I decided the water was no more than three metres deep where I wanted to fish – a position I’d chosen because I hoped the slight back-eddy would concentrate my berley. Setting my bait about a rod-length from the float and using a single split-shot pinched onto the line well away from the hook, I lobbed my first bait into the water.
The float settled and cocked before beginning a slow drift with the current. I had time to toss a couple more pinches of green algae into the water close to my float before it hesitated, bobbed once and then slid under and away. A firm lift of the rod and I was on. Success!

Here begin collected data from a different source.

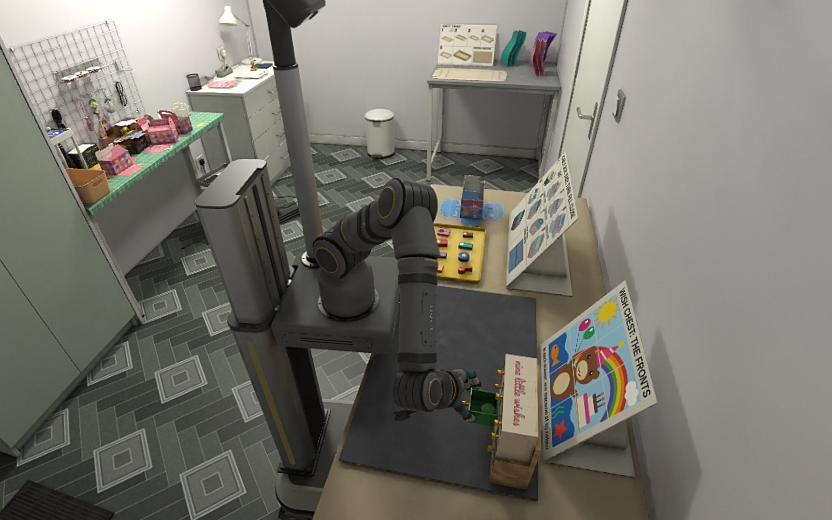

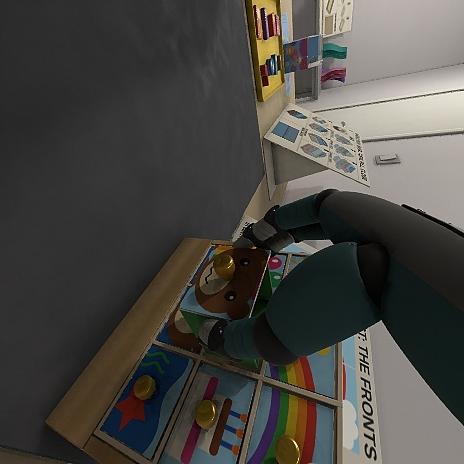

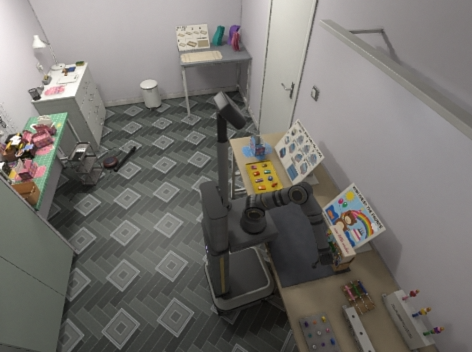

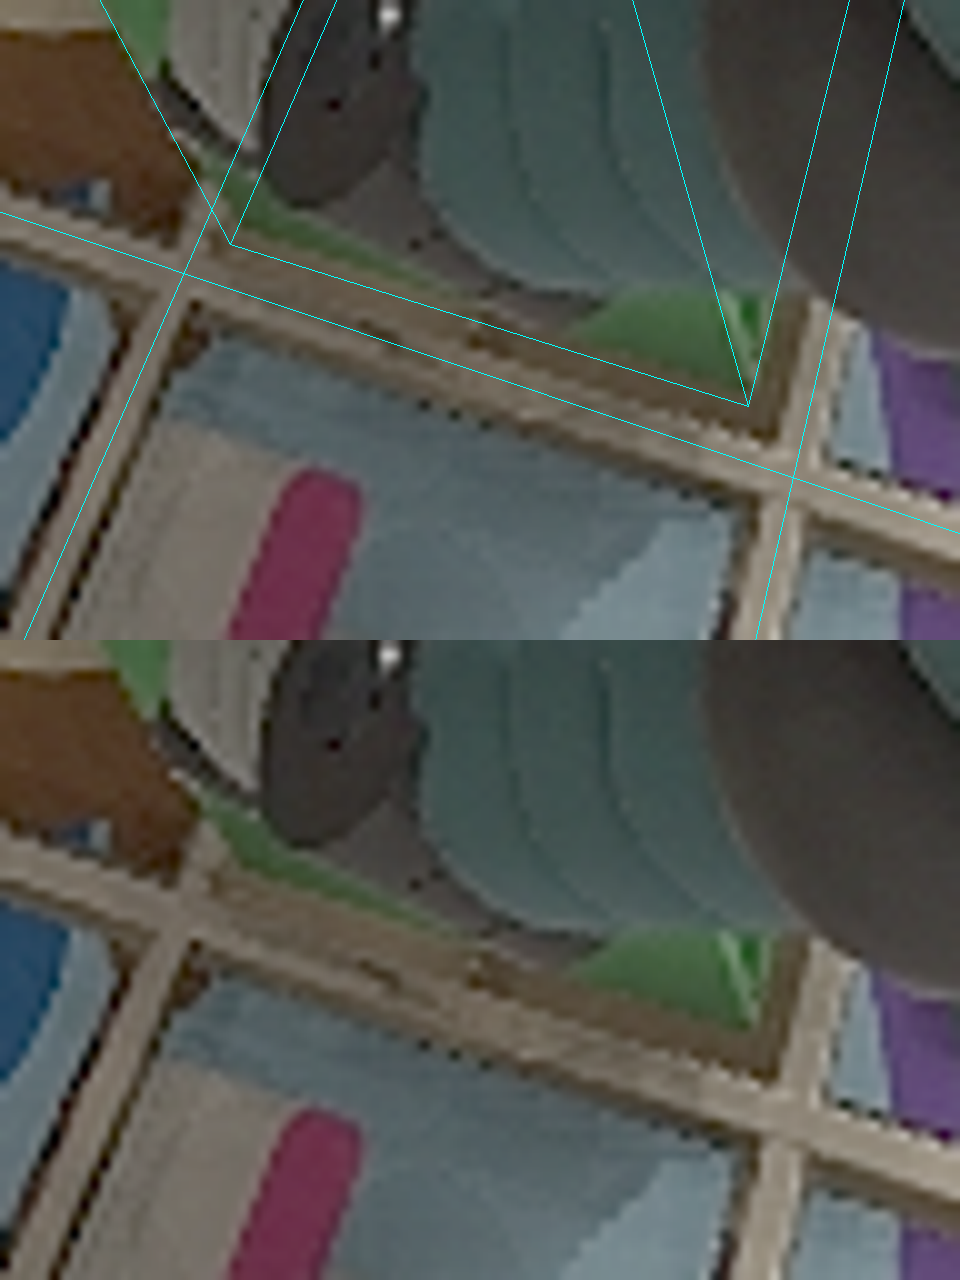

Parore are strong fighters, using their broad, muscular bodies and paddle tails to good effect. This fish put up quite a struggle, darting this way and that, and trying its best to find sanctuary in the piles of a neighbouring jetty. The reel’s drag squealed and I had to perform a bit of fancy footwork to bring the fish to the net. At a little over half a kilo, it was not a big fish, but it was certainly entertaining to catch.
In the next 90 minutes I grassed seven parore and missed or lost as many again. A couple of bigger fish managed to find the jetty, and one broke me off by swimming into a culvert further along the bank, but the majority provided good sport that ended satisfactorily with a fish in the net.
I released them all, but the bigger ones would have been worth keeping for the table. They were a mixture of bright silvery specimens and a few very dark fish. The biggest was a black fish that fought very little, simply flopping around on the surface like a slabby trout, but probably weighed close to a kilo – a good-sized parore for Auckland.
I have since been down to the marina twice more, fishing from the bank and from one of the jetties. I caught fish both times and was once accompanied by my daughter Mila, who performed her customary netting duty when she became bored with float watching.
Float fishing for parore from rocky shorelines or in the sheltered waters of marinas, harbours and estuaries is an effective and entertaining style of fishing. I don’t understand why it’s not more popular – no need for the boat, either.